Showing posts with label Moods. Show all posts
Showing posts with label Moods. Show all posts

Friday, January 11, 2008

Loosing Focus

This has been a long stressful week and it has caused me to lost my focus, my excitement, my enthusiasium. I know I have lots to get done but I don't want to do it. My shoulders hurt and I want to go to bed. I don't want to go out and sale Girl Scout cookies, I don't want to go purchase things for Sunday School, and I don't want to plan more activities - girl scout or church. I just want to be. That is me today: flustrated and unfocused.

One of my dearest and best friends called me this morning and she was soooo excited. She has been gone all week at a conference and she is fired up about what she learned and wants to spread the word. (Which I'm very glad for and support her 100%) I just am not excited to hear it. Not that it is her or the subject, it's just me. I don't like being this way because I support her work and her enthusiasium, I just wish I had it too.
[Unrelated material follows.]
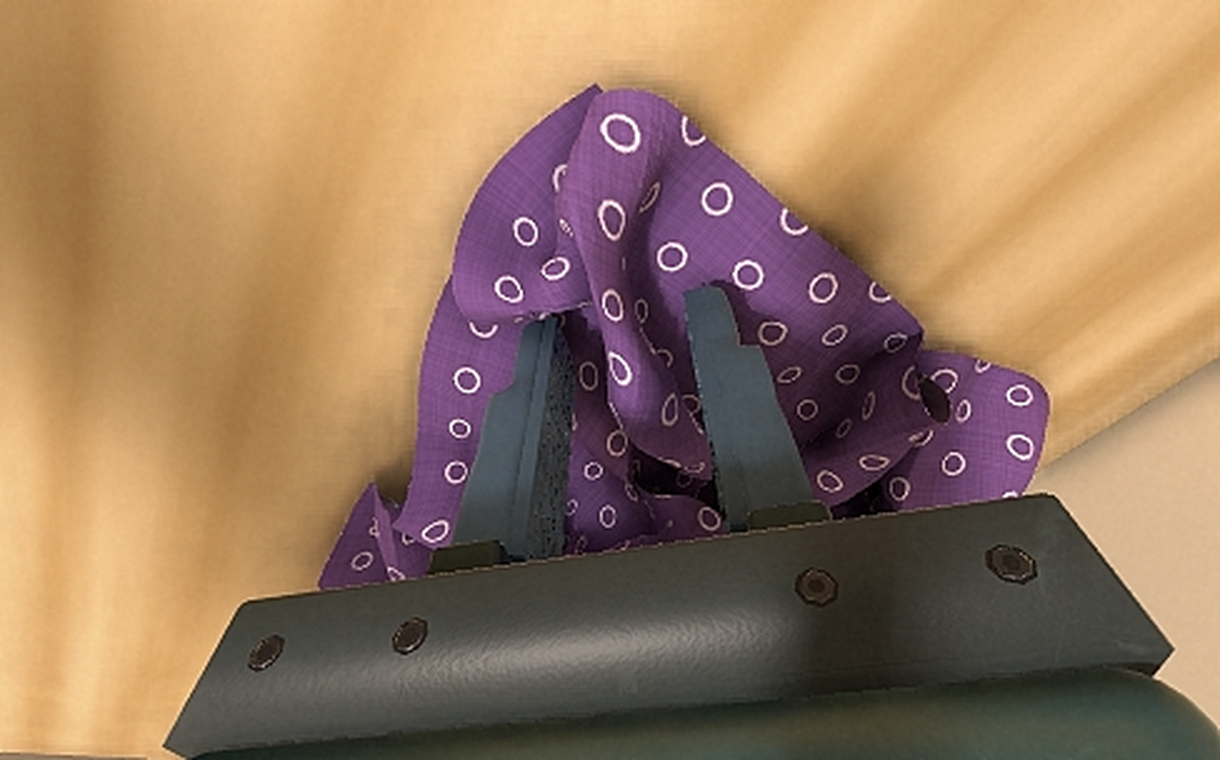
She wanted to get together this afternoon and normally if she has been gone as much as she has I'm right there. Drop everthing, reschedule, There. But today when she ask, I just couldn't and it has been eating at me since I got off the phone. I'm not a put my friends at arms length type person. I'm the hug, high fives, support beyond any cost type. This mood has got to go.

Tuesday, June 26, 2007

Bitchology

I received this from a friend this morning and it fits today so I'm posting it here. I don't know the author of this but I would like to thank her, whom ever she may be. I'm with you, sister.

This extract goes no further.